In situ hybridization was used to assess the expression pattern of SDF1 mRNA. A) Low power and (B) high power photomicrograph of basal expression of SDF1 mRNA was observed in the lumbar DRG from saline injected rats, mainly in non-neuronal cells (small, densely stained cells). After a single injection of ddC, the level of SDF1 mRNA expression increased at post-injection day (PID) -7 (C, low power magnification; D, high power magnification) and PID14 days (E, low power magnification; F, high power magnification). Most of the expression appeared to be in non-neuronal cells, however some neurons were also positively labeled. (Arrows, glia positive for SDF1 mRNA; arrowheads, neurons positive for SDF1 mRNA). Scale bar A, C and E is 100 μm; B, D and F is 50 μm (n = 4 for each time point).

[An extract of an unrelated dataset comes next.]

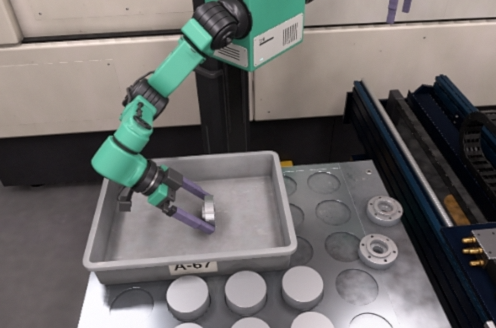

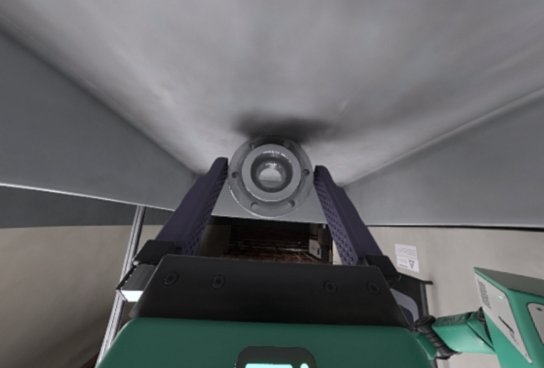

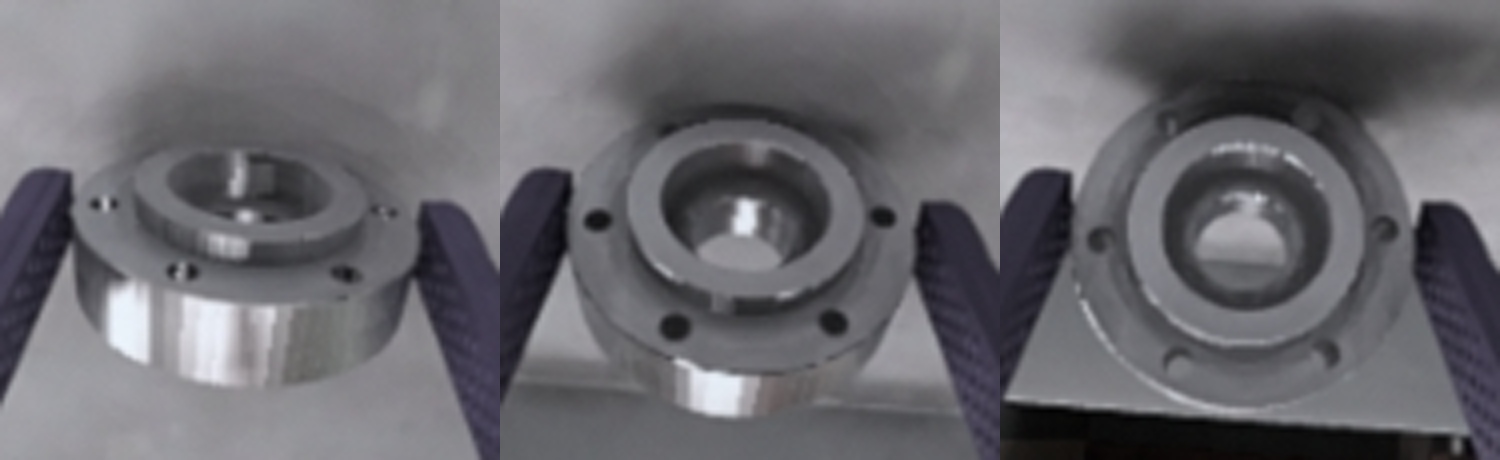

Figure 5. SDF1 increases [Ca2+]i levels in DRG cells following ddC administration

Examples of [Ca2+]i responses of cells acutely isolated from rat DRG at 7 and 14 days post-ddC injection. A) Under normal conditions, neuronal cells (capsaicin and/or K+ sensitive) were generally unresponsive to SDF1 (100nM) application. At post-ddC injection day 7 (PID7), the number of cells responding to SDF1 application increased (see table 1). Some of those responding cells were classified as neurons (B), while most responding to SDF1 application were classified as glial cells (capsaicin,K+ insensitive,ATP sensitive) (C and D) The percentage of cells responding to SDF1 at PID 14 also increased (see table 1 and D). For all experiments, MCP1 (100nM) was also applied. The percentage of cells responding to MCP-1 did not change (see table 1) [MCP-1 (M), SDF-1(S), Capsaicin (C), high K (K) and ATP (A)].

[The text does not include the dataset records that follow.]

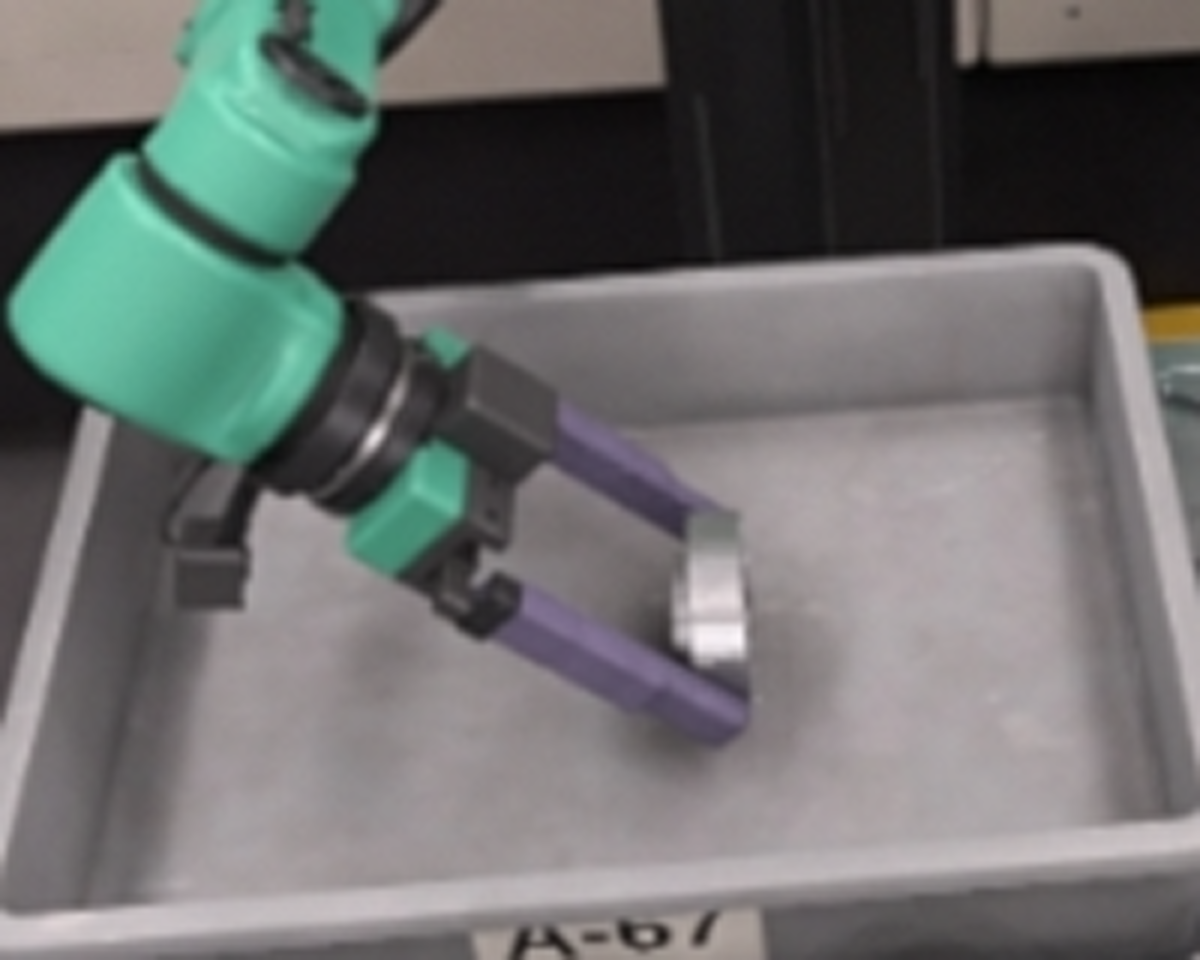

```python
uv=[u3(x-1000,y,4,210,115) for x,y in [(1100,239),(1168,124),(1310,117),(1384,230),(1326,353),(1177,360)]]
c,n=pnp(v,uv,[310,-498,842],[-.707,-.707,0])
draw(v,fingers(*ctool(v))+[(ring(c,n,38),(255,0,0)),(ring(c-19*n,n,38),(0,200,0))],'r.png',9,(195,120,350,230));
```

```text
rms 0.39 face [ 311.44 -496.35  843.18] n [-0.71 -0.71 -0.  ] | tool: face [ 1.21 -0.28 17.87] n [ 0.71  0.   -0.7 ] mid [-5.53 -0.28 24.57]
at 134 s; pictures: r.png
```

Figure 6. The effect of the CXCR4 antagonist, AMD3100, on ddC-induced neuropathic pain

After the induction of neuropathic pain using ddC, AMD3100 was administered and bilateral pain behavior was assessed using the Von-Frey filament test. Behavior was tested at 1, 4 and 24 hours after the administration of AMD3100 (5mg/kg) on post-injection day (PID) -7 and PID14. Following a single injection of ddC, the bilateral paw withdrawal threshold required to elicit a response was significantly reduced at post-injection PID 6 and PID13 compared to vehicle-treated rats (n=6;*p<0.001). Following administration of AMD3100 on PID7 and again at PID14, bilateral paw withdrawal thresholds increased to pre-ddC levels and attenuation of nociceptive behavior lasted for at least 4 hours. Twenty-four hours after AMD3100 treatment, paw withdrawal threshold levels did not differ from PID6 or PID13.